Have you noticed that even job opening posts with no company name, no website, no Email address, questionable wording, and even low cpl get resumes sent to them? Most times, the person who applied posted because they never got a reply back from their Email, and then other people post that they did not get a reply either.
As long as there are more people looking for jobs than there are job openings, the recruiters will be overwhelmed, and the chances that you will get any acknowledgement becomes less and less likely.
Have you seen the posts requesting information about one company that never gets back to them even after testing or having an interview (cannot think of the name off the top of my head, but you probably will recognize it, I am sure)? Every single person who works or worked there posted that they had to keep calling the recruiter/HR Department several times before beginning work because no one ever called them back after taking the tests or even after the initial interview. Totally disorganized company.
Basically, if I do not hear back from a company, I consider myself lucky that I dodged a bullet. I really do believe in fate. Four years ago, I tested and interviewed with a company. I really wanted to work for that company, and it sounded like they were going to offer me the job. I waited and waited to hear back from them. In the meantime, I happened to see a job opening post for another company and just out of curiosity I applied, even though I was not really interested I working for the second company. The second company called me a couple days after I applied and offered me the job on the spot. They needed an answer soon. I almost said No, that I would wait for my #1 company to get back to me, but instead I said I would let them know in 2 days. Two days later, I called company #2 and said Yes to them, because company #1 never answered my Emails. BEST decision I made. I would not say I loved the second company (every company has its good and bad), but I had no major complaints. Six months later, this Board had nothing but negatives from numerous people about my #1 company about how bad they had gotten. Fate had stepped in.
One more interesting observation. Just recently I was researching a company that had a job opening post.
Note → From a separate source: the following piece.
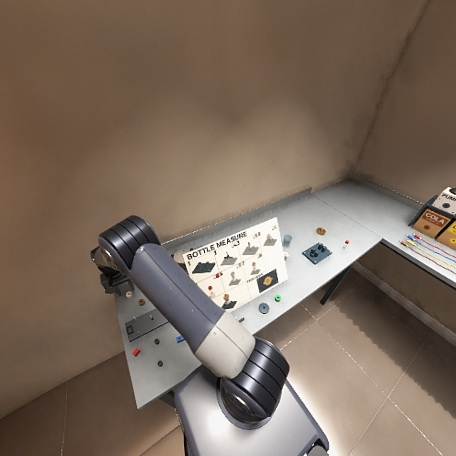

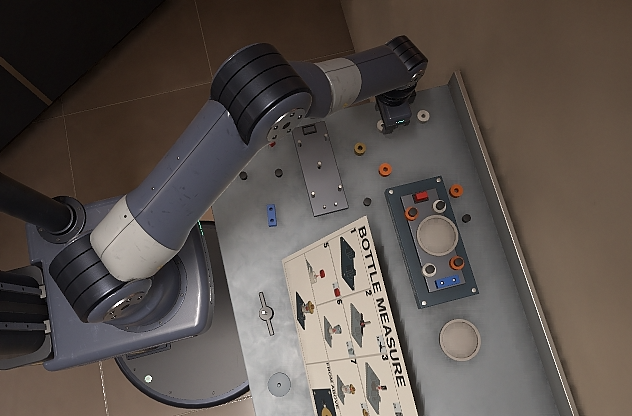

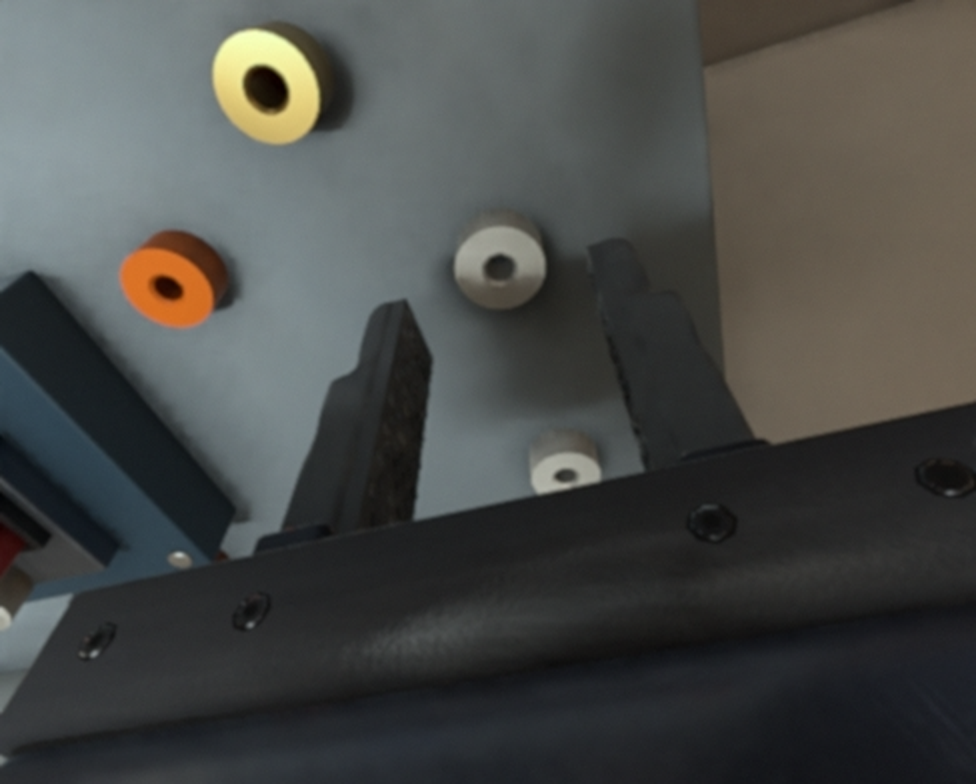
I happened to find a job opening post by the same company, which was two years old. The ad read exactly the same – almost word for word. The only difference – Pay in 2008 was listed as 0.08 to 0.09 cents per line – Pay in 2010 was listed as 0.07 to 0.08 cents per line.
Everyone else in the world (I know, not literally) work and a lot get cost of living raises every year. The Medical Transcription profession seems to be one of the few that not only do they not give cost of living increases and do not give regular raises, but the starting salary has actually gone down over the years. Aren’t we the lucky ones !!!!
Hang in there. There is a job for you and everyone else who is looking.